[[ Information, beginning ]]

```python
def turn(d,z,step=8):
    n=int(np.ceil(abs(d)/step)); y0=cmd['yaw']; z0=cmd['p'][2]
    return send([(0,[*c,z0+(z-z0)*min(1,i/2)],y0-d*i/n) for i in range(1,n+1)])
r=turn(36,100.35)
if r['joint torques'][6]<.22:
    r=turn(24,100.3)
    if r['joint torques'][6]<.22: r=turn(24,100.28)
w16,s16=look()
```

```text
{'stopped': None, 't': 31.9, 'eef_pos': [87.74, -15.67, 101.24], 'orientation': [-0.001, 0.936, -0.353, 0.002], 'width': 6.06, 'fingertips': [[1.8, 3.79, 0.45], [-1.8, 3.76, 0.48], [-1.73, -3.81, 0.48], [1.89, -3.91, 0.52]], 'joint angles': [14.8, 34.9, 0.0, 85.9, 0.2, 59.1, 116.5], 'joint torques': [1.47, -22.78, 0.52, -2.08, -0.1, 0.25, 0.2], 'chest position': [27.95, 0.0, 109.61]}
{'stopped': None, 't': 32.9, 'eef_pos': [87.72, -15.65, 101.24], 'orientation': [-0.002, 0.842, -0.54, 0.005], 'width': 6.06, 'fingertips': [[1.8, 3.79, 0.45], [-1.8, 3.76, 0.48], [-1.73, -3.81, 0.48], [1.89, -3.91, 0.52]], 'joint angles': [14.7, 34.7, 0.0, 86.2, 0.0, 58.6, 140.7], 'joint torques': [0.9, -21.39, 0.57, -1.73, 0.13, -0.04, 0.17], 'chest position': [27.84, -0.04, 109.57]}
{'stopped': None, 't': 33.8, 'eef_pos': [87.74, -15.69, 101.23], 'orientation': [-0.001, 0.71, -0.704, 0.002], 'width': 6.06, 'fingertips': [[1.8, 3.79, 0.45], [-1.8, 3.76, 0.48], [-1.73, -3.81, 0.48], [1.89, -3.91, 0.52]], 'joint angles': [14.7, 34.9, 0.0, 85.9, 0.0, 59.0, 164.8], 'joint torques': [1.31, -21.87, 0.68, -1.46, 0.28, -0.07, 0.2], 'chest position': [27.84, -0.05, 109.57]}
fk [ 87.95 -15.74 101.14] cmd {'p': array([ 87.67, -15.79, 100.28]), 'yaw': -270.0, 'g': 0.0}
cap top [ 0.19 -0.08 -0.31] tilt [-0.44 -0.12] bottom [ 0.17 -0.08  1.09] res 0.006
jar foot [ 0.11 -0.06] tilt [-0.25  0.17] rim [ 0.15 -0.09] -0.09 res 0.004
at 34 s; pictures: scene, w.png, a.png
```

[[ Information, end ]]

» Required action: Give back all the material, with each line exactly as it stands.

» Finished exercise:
```python
def turn(d,z,step=8):
    n=int(np.ceil(abs(d)/step)); y0=cmd['yaw']; z0=cmd['p'][2]
    return send([(0,[*c,z0+(z-z0)*min(1,i/2)],y0-d*i/n) for i in range(1,n+1)])
r=turn(36,100.35)
if r['joint torques'][6]<.22:
    r=turn(24,100.3)
    if r['joint torques'][6]<.22: r=turn(24,100.28)
w16,s16=look()
```

```text
{'stopped': None, 't': 31.9, 'eef_pos': [87.74, -15.67, 101.24], 'orientation': [-0.001, 0.936, -0.353, 0.002], 'width': 6.06, 'fingertips': [[1.8, 3.79, 0.45], [-1.8, 3.76, 0.48], [-1.73, -3.81, 0.48], [1.89, -3.91, 0.52]], 'joint angles': [14.8, 34.9, 0.0, 85.9, 0.2, 59.1, 116.5], 'joint torques': [1.47, -22.78, 0.52, -2.08, -0.1, 0.25, 0.2], 'chest position': [27.95, 0.0, 109.61]}
{'stopped': None, 't': 32.9, 'eef_pos': [87.72, -15.65, 101.24], 'orientation': [-0.002, 0.842, -0.54, 0.005], 'width': 6.06, 'fingertips': [[1.8, 3.79, 0.45], [-1.8, 3.76, 0.48], [-1.73, -3.81, 0.48], [1.89, -3.91, 0.52]], 'joint angles': [14.7, 34.7, 0.0, 86.2, 0.0, 58.6, 140.7], 'joint torques': [0.9, -21.39, 0.57, -1.73, 0.13, -0.04, 0.17], 'chest position': [27.84, -0.04, 109.57]}
{'stopped': None, 't': 33.8, 'eef_pos': [87.74, -15.69, 101.23], 'orientation': [-0.001, 0.71, -0.704, 0.002], 'width': 6.06, 'fingertips': [[1.8, 3.79, 0.45], [-1.8, 3.76, 0.48], [-1.73, -3.81, 0.48], [1.89, -3.91, 0.52]], 'joint angles': [14.7, 34.9, 0.0, 85.9, 0.0, 59.0, 164.8], 'joint torques': [1.31, -21.87, 0.68, -1.46, 0.28, -0.07, 0.2], 'chest position': [27.84, -0.05, 109.57]}
fk [ 87.95 -15.74 101.14] cmd {'p': array([ 87.67, -15.79, 100.28]), 'yaw': -270.0, 'g': 0.0}
cap top [ 0.19 -0.08 -0.31] tilt [-0.44 -0.12] bottom [ 0.17 -0.08  1.09] res 0.006
jar foot [ 0.11 -0.06] tilt [-0.25  0.17] rim [ 0.15 -0.09] -0.09 res 0.004
at 34 s; pictures: scene, w.png, a.png
```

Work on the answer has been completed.